Scientific paper - Ressources

Synergistic Anticancer Activity of Eribulin Plus Palbociclib in Patient-Derived Xenograft (PDX) Models of ER+/Her2- Human Breast Cancer

Circle Oncodesign Services

Authors: Kenichi Nomoto, Marc Hillairet de Boisferon, Bruce A. Littlefield
Eisai Inc.; OncoDesign Biotechnology

Abstract: Eribulin is a synthetic analog of the marine sponge natural product halichondrin B. Its clinical formulation is currently approved in numerous countries for treating certain patients with advanced breast cancer or advanced liposarcoma. Eribulin’s anticancer mechanisms include relatively fast antimitotic effects that lead to cell death by apoptosis, and slower complex effects on the tumor microenvironment that include increased vascular perfusion, reduced hypoxia and changes in phenotype associated with decreased migration and invasiveness in vitro. Such changes in tumor phenotype led us to ask whether eribulin could be successfully combined with inhibitors of cyclin dependent kinases 4 and 6 (cdk 4/6), which work at the G1/S cell cycle checkpoint where phenotypic changes are typically regulated. It is now recognized that patient-derived xenograft (PDX) tumor models more faithfully recapitulate human tumor biology and drug responsiveness than standard xenograft models derived from established human cancer cell lines. Accordingly, in the current study, we used two ER+/PR+/Her2– PDX models developed from patients with luminal B breast cancers, ODBRE-0192 and OD-BRE-0745, to test in vivo combinations of eribulin and the cdk 4/6 inhibitor palbociclib.
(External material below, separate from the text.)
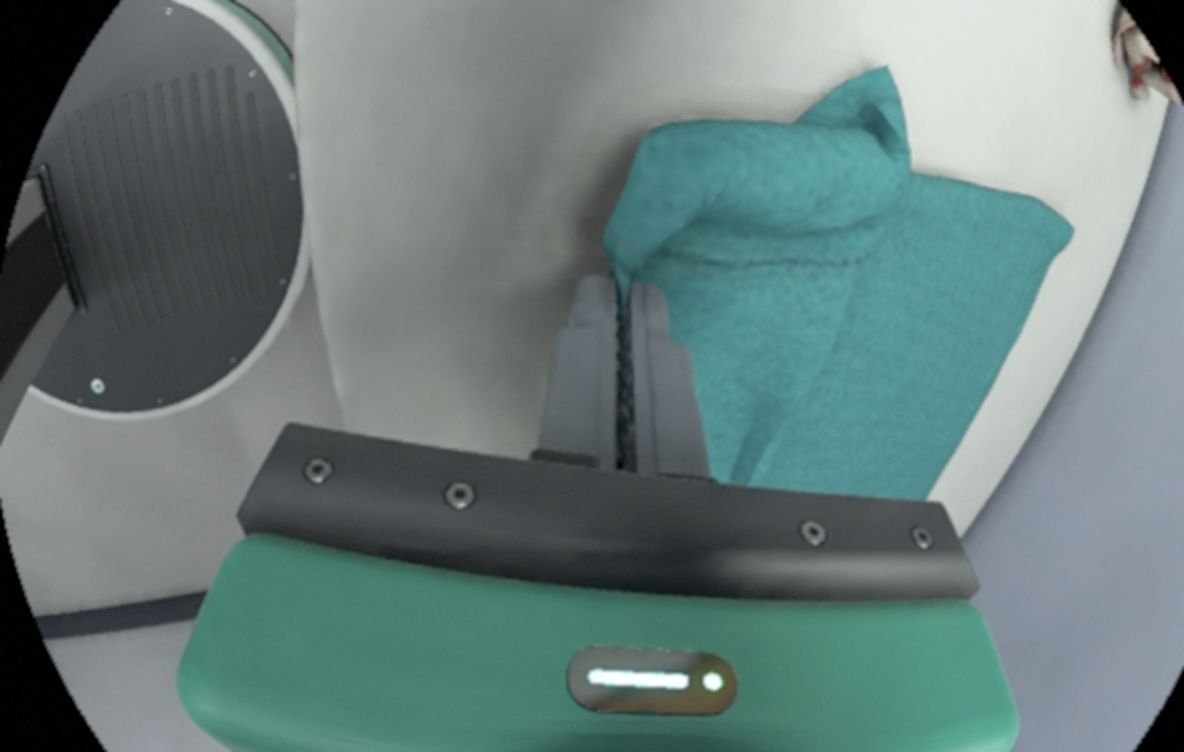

Eribulin and palbociclib dose levels were chosen that led to only minimal effects when given alone, and were administered on Q7Dx3 and Q1Dx5[x3] schedules, respectively, with palbociclib withheld the day before and the day of weekly eribulin dosing to avoid cell cycle-based antagonism that could occur between mitotic and G1/S blockers. In the OD-BRE-0745 model only, a fourth cycle of eribulin followed by 5 days of palbociclib was administered starting 13 days after the third eribulin dose. Under these conditions, combining eribulin and palbociclib led to markedly superior anticancer activity in both models (minimum T/C values of 29% and 41%) compared to either agent alone (T/C: 55-67% and 88-98%, respectively).
These preclinical PDX results support clinical exploration of eribulin and palbociclib combinations for appropriate patients with ER+/Her2- breast cancers.